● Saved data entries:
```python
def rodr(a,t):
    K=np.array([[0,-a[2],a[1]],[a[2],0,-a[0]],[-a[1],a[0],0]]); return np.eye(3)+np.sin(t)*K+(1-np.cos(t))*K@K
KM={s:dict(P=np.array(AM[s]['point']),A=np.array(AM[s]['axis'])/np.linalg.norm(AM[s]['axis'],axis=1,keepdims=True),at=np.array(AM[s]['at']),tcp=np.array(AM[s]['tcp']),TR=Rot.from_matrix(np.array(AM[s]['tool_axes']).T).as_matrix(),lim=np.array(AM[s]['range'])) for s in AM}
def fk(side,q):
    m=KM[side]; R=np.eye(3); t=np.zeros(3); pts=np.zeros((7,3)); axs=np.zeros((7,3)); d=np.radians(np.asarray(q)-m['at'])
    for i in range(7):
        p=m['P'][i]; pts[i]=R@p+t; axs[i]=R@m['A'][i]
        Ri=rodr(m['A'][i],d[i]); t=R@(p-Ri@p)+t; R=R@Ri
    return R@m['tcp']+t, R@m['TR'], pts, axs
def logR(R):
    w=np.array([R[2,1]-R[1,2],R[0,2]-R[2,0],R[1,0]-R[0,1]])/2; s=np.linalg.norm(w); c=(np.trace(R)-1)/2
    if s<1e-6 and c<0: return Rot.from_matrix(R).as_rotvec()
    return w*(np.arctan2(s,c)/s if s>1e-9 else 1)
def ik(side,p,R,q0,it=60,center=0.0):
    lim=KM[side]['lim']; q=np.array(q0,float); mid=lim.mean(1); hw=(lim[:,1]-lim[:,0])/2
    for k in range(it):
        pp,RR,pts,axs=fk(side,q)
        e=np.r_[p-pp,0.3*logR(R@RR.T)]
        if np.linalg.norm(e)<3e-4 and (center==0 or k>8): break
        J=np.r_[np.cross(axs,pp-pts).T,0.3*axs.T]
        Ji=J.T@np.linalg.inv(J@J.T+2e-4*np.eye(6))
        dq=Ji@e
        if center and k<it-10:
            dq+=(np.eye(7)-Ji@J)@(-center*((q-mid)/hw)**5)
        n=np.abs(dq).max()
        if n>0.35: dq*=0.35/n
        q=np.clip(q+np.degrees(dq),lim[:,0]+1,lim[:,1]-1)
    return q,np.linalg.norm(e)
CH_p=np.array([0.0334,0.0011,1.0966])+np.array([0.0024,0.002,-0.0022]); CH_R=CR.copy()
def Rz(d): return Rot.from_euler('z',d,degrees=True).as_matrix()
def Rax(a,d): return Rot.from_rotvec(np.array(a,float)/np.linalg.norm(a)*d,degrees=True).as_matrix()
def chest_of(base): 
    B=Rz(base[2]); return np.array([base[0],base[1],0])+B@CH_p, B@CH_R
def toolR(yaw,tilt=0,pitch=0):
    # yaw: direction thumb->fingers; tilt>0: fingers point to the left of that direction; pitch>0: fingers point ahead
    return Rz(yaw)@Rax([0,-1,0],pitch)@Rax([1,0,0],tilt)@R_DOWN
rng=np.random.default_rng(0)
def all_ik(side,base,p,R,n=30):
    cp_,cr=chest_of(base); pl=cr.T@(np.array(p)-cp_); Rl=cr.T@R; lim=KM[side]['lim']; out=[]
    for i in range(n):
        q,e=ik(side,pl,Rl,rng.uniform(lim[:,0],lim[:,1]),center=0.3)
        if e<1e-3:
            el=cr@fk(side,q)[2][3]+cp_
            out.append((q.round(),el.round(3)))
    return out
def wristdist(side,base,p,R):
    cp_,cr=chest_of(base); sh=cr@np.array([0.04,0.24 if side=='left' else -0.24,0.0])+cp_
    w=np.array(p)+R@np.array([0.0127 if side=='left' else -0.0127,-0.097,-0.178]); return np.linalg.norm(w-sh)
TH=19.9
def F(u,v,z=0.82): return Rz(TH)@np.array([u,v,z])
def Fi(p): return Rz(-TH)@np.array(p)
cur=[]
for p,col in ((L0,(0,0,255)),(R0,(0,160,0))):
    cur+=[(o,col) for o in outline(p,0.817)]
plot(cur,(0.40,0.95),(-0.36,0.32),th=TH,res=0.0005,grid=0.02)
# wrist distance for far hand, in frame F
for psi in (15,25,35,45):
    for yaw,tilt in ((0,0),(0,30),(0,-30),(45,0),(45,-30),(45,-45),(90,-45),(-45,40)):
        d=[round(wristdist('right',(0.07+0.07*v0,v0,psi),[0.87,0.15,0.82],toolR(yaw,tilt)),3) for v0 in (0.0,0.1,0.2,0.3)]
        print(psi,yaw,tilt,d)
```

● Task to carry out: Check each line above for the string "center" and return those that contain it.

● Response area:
def ik(side,p,R,q0,it=60,center=0.0):
        if np.linalg.norm(e)<3e-4 and (center==0 or k>8): break
        if center and k<it-10:
            dq+=(np.eye(7)-Ji@J)@(-center*((q-mid)/hw)**5)
        q,e=ik(side,pl,Rl,rng.uniform(lim[:,0],lim[:,1]),center=0.3)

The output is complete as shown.